- Theatrical release poster
- Directed by: Vishnu Dev
- Written by: Shersha Sherief
- Produced by: Srujan Yarabolu; Sadhik Sheikh;
- Starring: Gouri G. Kishan; Shersha Sherief;
- Cinematography: Luke Jose
- Edited by: Sangeeth Prathap
- Music by: Govind Vasantha
- Production company: S Originals
- Distributed by: Capital Cinemas
- Release date: 13 October 2023;
- Running time: 126 minutes
- Country: India
- Language: Malayalam

= Little Miss Rawther =

2023 Indian romantic drama film

Little Miss Rawther is a 2023 Indian Malayalam-language musical romantic drama film directed by Vishnu Dev (in his directorial debut) from a screenplay written by Shersha Sherief. The film follows the love relationship between Naina Rawther (Gouri G. Kishan), a short woman, and Abhijith Chandradas (Shersha Sherief), a tall man.
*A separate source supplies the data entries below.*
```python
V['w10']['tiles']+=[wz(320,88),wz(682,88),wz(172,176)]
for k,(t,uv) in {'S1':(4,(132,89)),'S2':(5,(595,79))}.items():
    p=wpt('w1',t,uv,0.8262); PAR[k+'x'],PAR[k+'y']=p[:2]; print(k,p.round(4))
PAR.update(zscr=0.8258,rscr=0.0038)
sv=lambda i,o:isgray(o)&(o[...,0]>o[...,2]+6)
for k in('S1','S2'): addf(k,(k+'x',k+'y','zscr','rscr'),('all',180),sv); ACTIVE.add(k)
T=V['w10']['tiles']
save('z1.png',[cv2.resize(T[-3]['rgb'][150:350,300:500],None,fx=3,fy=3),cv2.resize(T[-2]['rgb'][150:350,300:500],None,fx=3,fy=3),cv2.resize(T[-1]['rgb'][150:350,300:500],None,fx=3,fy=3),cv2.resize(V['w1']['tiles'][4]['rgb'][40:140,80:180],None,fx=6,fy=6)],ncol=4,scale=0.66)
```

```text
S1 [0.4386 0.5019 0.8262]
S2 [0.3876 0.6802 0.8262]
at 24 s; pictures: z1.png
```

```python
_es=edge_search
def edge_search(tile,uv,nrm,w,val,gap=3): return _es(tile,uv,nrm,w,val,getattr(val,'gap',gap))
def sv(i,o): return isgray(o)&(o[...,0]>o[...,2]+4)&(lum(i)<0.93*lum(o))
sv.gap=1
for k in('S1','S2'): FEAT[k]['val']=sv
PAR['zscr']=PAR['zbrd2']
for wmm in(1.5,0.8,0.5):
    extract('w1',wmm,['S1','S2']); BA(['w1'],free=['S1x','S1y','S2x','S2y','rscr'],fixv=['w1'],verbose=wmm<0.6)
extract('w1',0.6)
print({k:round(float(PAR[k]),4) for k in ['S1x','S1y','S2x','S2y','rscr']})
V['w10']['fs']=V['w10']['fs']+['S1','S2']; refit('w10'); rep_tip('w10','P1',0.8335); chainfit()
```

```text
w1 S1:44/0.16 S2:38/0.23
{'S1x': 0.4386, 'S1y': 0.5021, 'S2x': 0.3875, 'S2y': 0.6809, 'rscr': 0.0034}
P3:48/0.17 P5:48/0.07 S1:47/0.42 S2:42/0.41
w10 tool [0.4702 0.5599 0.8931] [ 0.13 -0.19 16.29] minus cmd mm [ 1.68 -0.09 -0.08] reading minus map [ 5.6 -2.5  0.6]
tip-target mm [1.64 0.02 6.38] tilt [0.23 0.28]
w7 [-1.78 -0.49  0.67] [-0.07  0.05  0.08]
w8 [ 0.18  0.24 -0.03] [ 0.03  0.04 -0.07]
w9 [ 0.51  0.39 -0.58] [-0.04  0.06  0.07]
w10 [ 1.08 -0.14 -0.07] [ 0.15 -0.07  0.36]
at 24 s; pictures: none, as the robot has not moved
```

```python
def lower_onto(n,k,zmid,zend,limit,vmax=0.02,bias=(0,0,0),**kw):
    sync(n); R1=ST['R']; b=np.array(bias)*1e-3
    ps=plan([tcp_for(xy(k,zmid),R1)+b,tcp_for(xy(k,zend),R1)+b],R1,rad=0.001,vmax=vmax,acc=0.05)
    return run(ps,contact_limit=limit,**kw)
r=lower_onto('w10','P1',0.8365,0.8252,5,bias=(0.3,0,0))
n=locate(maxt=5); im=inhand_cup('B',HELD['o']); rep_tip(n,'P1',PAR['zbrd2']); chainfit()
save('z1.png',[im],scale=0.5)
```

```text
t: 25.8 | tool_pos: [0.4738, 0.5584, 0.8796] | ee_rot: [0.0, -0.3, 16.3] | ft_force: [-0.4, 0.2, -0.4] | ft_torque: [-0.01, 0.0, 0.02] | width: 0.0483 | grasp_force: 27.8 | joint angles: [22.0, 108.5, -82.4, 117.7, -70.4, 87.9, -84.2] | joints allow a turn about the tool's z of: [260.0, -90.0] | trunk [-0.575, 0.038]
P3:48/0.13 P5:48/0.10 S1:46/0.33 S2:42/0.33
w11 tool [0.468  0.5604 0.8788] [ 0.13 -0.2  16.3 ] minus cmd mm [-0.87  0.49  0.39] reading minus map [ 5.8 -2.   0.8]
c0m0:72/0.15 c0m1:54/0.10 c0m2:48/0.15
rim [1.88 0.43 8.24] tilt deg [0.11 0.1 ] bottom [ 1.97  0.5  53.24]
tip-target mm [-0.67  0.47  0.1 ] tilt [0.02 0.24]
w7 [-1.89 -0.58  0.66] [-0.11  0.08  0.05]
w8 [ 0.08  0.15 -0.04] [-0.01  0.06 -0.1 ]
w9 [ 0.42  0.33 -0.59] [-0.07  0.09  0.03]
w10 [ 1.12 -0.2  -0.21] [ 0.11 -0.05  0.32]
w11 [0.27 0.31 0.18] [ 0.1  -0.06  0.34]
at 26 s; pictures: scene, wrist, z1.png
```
Principal photography began in October 2022. The shooting took place in and around Kochi and Thiruvananthapuram. The music and background score was composed by Govind Vasantha. Little Miss Rawther was released in theatres on 13 October 2023.

Sangeeth Prathap was awarded the Best Editor Award at the 54th Kerala State Film Awards announced on 16 August 2024.

== Premise ==
Naina Rawther is a modern-day successful young woman, born to an upper-middle class Muslim family. Her family was very orthodox, a patriarchal father and an over-dramatic mother. She was suffering from OCD problems. Meanwhile, Abhijit, her college boyfriend is seen going through a very tough phase in his life, owing to his sinking film career. Unable to bear the fact that Naina is getting married, he calls his college best friend Arun Kaliyikka for a company and gets completely drunk. This is when Naina who gets cold-feet about marrying Shafeek, calls Abhijit who is drunk, for some life perspective on the wedding eve. After the conversation that happened between them, Naina reconsider her decision to marry and decides to run away with Abhijit.

== Production ==
The title of the film was officially announced on 7 October 2022. The first look poster was released on 12 October 2022. The film is co-produced by Srujan Yarabolu and Sadhik Sheikh under the banner of S Originals. Shersha Sherief, who acted in Nizhal (2021) and Hridayam (2022), made his debut as a lead actor and writer. The film also marks the directorial debut of Vishnu Dev.

=== Filming ===
The makers started the principal photography on 26 October 2022 with the switch-on ceremony and completed it on 2 March 2023. It took 37 days to complete the shoot in 3 different schedules. The major shooting was completed in Thiruvananthapuram and Kochi, Kerala. The post-production of the film started in April 2023.

== Music ==
The original background score and songs were composed by Govind Vasantha. The song "Chikki Chikki" was released on 12 May 2023, sung by Benny Dayal. The vocals for the second song "Ra Ra Rajasika" were given by Sithara. The music rights were obtained by Wonderwall Media Network.

Track listing
| No. | Title | Lyrics | Singer(s) | Length |
|---|---|---|---|---|
| 1. | "Tharame Tharame" | Titto P. Thankachen | Govind Vasantha | 2:26 |
| 2. | "Pyaare Pyaare" | Titto P. Thankachen | Govind Vasantha | 3:20 |
| 3. | "Chikki Chikki" | Titto P. Thankachen | Benny Dayal | 1:47 |
| 4. | "Snehadweepile" | Anwar Ali | Pradeep Kumar Chinmayi Sripaada | 3:25 |
| 5. | "Ra Ra Rajasika" | Titto P. Thankachen | Sithara | 2:50 |
| Total length: |  |  |  | 12:68 |

== Release ==
Little Miss Rawther was given a U/A certificate by the Central Board of Film Certification. The film was initially scheduled to release on 6 October 2023. There were reports that the film would release on 12 October 2023. The official trailer was unveiled by Dulquer Salmaan, Manju Warrier, and Vineeth Sreenivasan. Director Vishnu Dev and lead actress Gouri G. Kishan announced the release date of the film through their social media handles.

==Awards and nominations==

| Year | Award | Category | Recipient | Result | Ref. |
|---|---|---|---|---|---|
| 2023 | Kerala State Film Awards | Best Editor | Sangeeth Prathap | Won |  |
| 2024 | SIIMA Awards | Best Male Debut (Malayalam) | Shersha Sherief | Nominated |  |

== Reception ==
=== Critical response ===
Sruthi Ganapathy Raman of Film Companion wrote, "Vishnu Dev's Little Miss Rawther has a sharp, distinctive way in which it sets up characters. The modern romance piece does explore the opposites attract quandary." Arunima Krishnan of Malayala Manorama praised the score and wrote, "With beautiful songs and accompanying visual charm, the film is sure to win campus minds."